No Atheists in Foxholes, No Libertarians in Financial Crises:

This is the line that Paul Krugman uttered the other night to some great yucks from the Bill Maher crowd.

Not really an original thought for Krugman — see Jeff Frankel’s remarks from last July.

Krugman in typical fashion communicates his point in a smug fashion and implies that only someone completely bonkers would maintain a libertarian stance.  But the reason we are in this mess to begin with is because we weren’t bonkers enough to pursue libertarian economic policies.  Instead, statist intervention in financial markets has been pursued for decades.  Government policies that privatized profits, but socialized losses; easy credit monetary policy; regulations which favored some groups at the expense of others, etc. all created our current mess.  NOT free markets, and only free markets will permit the adjustments to economic realities that are required to get the market economy back on-track.

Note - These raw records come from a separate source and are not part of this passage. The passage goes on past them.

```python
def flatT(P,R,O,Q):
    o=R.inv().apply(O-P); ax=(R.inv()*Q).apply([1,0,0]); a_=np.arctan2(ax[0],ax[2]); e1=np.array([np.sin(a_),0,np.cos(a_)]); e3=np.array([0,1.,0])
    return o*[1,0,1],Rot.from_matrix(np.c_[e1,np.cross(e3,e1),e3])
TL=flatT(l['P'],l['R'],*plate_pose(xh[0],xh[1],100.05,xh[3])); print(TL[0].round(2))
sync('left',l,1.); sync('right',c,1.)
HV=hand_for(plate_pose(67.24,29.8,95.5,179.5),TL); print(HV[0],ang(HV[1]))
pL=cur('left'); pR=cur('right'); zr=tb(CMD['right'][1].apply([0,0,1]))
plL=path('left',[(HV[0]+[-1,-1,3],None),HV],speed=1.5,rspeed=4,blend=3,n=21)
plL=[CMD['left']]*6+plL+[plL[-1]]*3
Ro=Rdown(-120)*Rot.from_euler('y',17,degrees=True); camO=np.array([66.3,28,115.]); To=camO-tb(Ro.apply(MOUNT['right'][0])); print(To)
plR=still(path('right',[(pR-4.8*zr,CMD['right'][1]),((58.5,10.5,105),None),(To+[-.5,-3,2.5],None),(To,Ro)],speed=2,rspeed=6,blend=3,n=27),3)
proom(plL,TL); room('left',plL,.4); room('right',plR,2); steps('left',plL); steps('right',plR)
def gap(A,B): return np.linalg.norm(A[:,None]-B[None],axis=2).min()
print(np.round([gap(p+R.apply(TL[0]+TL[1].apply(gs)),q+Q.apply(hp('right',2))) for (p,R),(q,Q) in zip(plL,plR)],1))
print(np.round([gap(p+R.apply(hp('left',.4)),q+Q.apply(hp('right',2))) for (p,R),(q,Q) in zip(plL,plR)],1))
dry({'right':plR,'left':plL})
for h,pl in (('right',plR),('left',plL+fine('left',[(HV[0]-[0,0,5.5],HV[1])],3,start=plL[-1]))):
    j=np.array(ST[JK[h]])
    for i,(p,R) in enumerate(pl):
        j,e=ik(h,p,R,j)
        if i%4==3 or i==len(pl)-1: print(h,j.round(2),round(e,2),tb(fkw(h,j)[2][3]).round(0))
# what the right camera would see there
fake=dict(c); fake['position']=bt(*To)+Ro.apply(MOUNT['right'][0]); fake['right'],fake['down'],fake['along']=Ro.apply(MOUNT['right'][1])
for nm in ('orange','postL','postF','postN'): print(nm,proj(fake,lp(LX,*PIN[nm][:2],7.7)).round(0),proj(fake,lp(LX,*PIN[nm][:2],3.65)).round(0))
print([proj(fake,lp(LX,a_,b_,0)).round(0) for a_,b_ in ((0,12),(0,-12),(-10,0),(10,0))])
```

I don’t know about atheists in foxholes, but I do know that only economic libertarianism can get us out of the mess of political capitalism we are currently in.  To argue otherwise, as Krugman and his crowd do, not only belies a fundamental lack of economic understanding, but an innocence of public choice.

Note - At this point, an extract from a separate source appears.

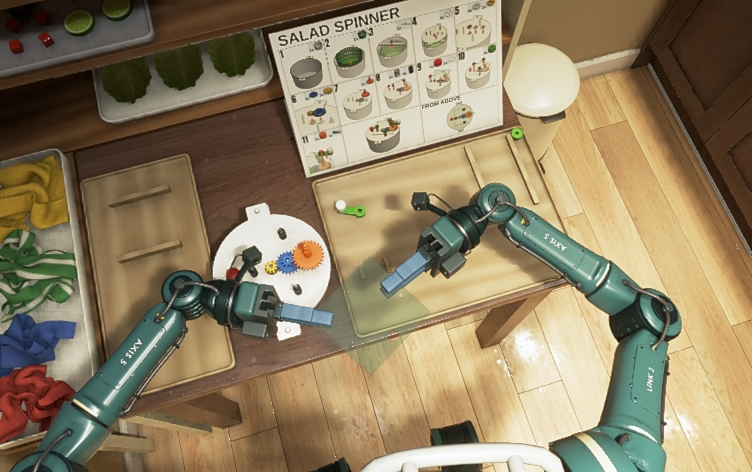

Not Buying It – The Current

What’s clear is that a bunch of financial institutions have made mistakes and lost money. What’s unclear is why anyone (other than the owners and managers) should care. People make mistakes and lose money all the time. Restaurants fail, grocery stores fail, gas stations fail. People pick the wrong stocks, they buy the wrong cars, and they marry the wrong spouses without turning to the Treasury for bailouts.

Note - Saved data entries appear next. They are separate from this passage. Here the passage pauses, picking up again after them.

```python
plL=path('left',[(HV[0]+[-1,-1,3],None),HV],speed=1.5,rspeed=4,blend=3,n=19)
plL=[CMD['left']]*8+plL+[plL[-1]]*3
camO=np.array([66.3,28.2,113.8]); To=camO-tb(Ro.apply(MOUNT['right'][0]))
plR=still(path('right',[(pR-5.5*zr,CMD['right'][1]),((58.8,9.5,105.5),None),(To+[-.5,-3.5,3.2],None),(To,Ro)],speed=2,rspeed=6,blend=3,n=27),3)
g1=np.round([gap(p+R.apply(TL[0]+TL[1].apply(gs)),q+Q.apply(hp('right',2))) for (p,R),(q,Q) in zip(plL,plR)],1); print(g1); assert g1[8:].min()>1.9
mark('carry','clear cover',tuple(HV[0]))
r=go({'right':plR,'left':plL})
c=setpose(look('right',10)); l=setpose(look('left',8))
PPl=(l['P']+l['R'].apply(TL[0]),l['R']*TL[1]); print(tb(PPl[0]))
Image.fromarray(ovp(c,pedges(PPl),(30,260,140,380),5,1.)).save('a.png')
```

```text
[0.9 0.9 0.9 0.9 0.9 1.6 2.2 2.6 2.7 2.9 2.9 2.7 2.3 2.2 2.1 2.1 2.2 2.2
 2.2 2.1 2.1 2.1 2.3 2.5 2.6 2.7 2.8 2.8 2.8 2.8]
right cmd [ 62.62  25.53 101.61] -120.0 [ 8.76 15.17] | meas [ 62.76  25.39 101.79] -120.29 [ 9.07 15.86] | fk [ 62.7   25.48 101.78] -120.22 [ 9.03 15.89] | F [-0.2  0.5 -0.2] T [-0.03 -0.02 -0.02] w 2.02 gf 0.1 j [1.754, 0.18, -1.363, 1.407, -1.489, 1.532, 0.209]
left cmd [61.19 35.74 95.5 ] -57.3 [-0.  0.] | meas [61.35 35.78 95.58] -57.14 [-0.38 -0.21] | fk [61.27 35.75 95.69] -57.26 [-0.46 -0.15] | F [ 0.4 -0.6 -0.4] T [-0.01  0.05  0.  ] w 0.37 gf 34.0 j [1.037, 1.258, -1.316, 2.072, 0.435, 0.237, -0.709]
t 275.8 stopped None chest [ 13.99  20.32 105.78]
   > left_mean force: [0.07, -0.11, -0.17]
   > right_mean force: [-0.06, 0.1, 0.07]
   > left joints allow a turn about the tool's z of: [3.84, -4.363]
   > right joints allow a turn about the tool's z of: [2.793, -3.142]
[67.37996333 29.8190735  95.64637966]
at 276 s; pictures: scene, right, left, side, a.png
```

Fannie Mae Eases Credit To Aid Mortgage Lending – New York Times:

Fannie Mae, the nation’s biggest underwriter of home mortgages, has been under increasing pressure from the Clinton Administration to expand mortgage loans among low and moderate income people and felt pressure from stock holders to maintain its phenomenal growth in profits.
[…]
Fannie Mae is taking on significantly more risk, which may not pose any difficulties during flush economic times. But the government-subsidized corporation may run into trouble in an economic downturn, prompting a government rescue similar to that of the savings and loan industry in the 1980’s.

hat tip Cafe Hayek

Capitalists, Capitalism, and the Siren’s Song of Stability:

The desire for stability and predictability has been the calling card of dirigisme regimes since the dawn of capitalism, whether they called themselves “socialist”, “fascist”, or just plain “interventionist.” It is but a thinly disguised power grab by those who own the means of production, and who will profit at our expense, rather than profiting by serving us better. “Stability” is a siren song that we must do our best to ignore, lest we enable them make an even bigger mess than they already have.